Consequently, the author is in complete control of the work and how it is produced or reproduced. The owner of copyright also has the right to assign the copyright of the work, to third party individuals. This gives the author the freedom to choose and assign the rights over his work in a manner which both parties may deem fit in the form of a licence agreement. As per section 30 of the Act, the author of the copyright may grant any interest in the rights over his work to another, via a valid licence agreement.

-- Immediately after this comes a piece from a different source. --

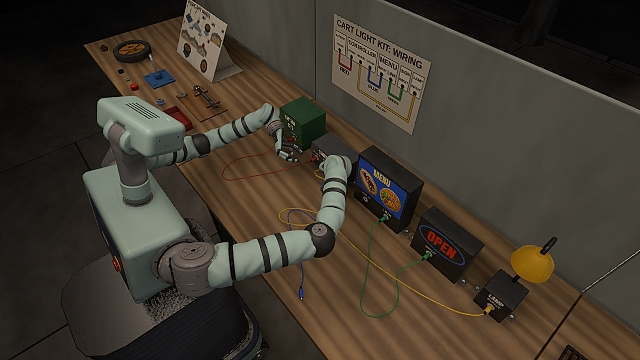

It is evident that all rights are reserved to copyright owners, and all newly created rights belong to the copyright owners of the original works. Although the Copyright (Amendment) Act, 2012 expressly stipulates provisions applicable to cover versions, it does not broaden the same to “remixes.” Provision of section 31C of the Copyright (Amendment) Act, 2012, while specifically catering to cover versions of songs, does not contain a similar provision targeting remix versions of songs. At this point, it is unclear if the law recognizes remixes as cover versions under section 31C of the Act or not.

CONCLUSION

There exists a need of re-imagining copyright law to make it more relevant to our age of remixes. It is integral to consider virtual platforms similar to stage on which modern artists perform and regulate such performances accordingly. Remix is a distinct type of creation in the digital age, deserving the same protection as other types of works. Interestingly, in spite of the growing volume of lawsuits and threats, the number of independent artists publishing remixes has not diminished overall, but rather has been on the rise. Despite its unprecedented expansion, the legal status of remix remains uncertain. An offset of the regulated recognition to remixes is the plaguing issue of piracy which leads to losses suffered by the industry and defeats the very objective of copyrights, especially the time bound protection granted for 60 years. Strict regulations are required to be put in place to enable protection of rights accorded to the original author of work as well as allow innovation and creativity by providing adequate protection to adaptations including remixes.